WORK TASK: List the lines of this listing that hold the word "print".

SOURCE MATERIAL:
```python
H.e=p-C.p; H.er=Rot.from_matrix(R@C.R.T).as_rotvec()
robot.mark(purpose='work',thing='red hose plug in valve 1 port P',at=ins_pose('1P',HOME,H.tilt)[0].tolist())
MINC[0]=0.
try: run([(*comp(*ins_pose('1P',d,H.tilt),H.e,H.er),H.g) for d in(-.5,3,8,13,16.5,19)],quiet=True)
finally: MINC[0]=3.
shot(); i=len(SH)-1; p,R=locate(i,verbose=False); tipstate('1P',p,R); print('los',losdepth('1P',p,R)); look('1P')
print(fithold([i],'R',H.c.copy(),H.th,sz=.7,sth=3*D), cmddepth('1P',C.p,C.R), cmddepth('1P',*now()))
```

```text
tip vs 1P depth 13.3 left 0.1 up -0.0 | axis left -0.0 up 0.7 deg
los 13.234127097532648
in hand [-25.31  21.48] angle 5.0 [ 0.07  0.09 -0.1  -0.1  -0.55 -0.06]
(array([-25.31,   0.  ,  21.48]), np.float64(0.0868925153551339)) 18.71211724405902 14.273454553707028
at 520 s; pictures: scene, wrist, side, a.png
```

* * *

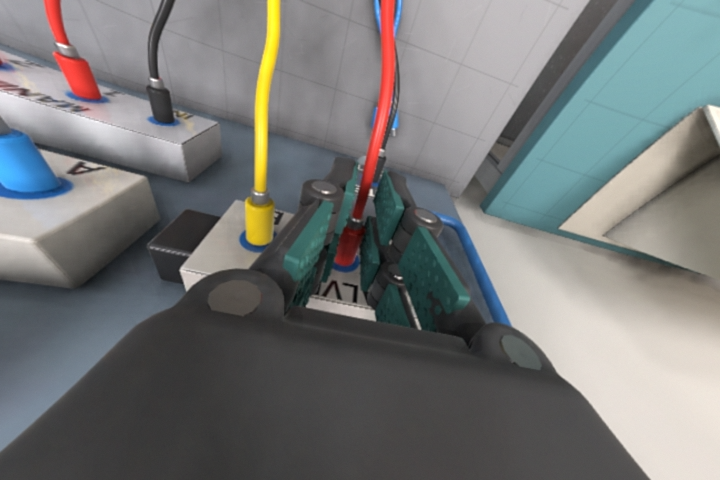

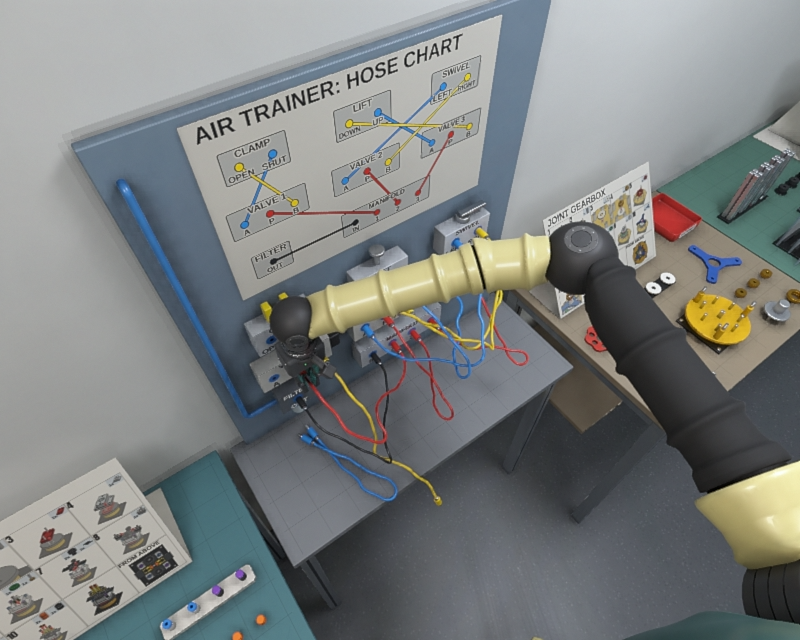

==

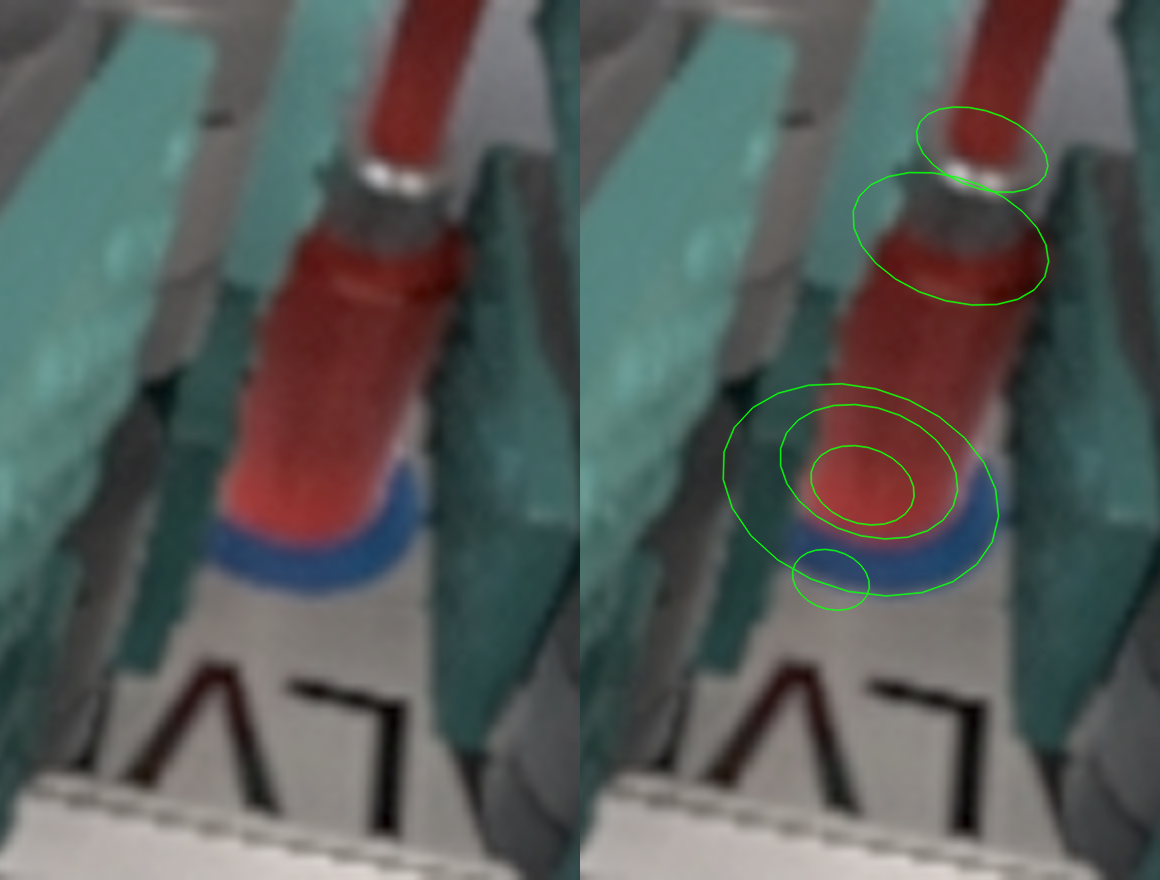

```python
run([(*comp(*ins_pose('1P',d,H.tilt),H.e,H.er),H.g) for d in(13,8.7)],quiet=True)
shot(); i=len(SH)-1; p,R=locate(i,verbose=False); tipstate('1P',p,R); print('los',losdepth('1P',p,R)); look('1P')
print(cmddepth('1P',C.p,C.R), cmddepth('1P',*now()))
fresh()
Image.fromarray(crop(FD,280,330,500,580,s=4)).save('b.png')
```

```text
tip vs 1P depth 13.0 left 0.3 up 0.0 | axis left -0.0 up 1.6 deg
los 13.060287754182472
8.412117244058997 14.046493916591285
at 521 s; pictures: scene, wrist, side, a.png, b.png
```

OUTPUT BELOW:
shot(); i=len(SH)-1; p,R=locate(i,verbose=False); tipstate('1P',p,R); print('los',losdepth('1P',p,R)); look('1P')
print(fithold([i],'R',H.c.copy(),H.th,sz=.7,sth=3*D), cmddepth('1P',C.p,C.R), cmddepth('1P',*now()))
shot(); i=len(SH)-1; p,R=locate(i,verbose=False); tipstate('1P',p,R); print('los',losdepth('1P',p,R)); look('1P')
print(cmddepth('1P',C.p,C.R), cmddepth('1P',*now()))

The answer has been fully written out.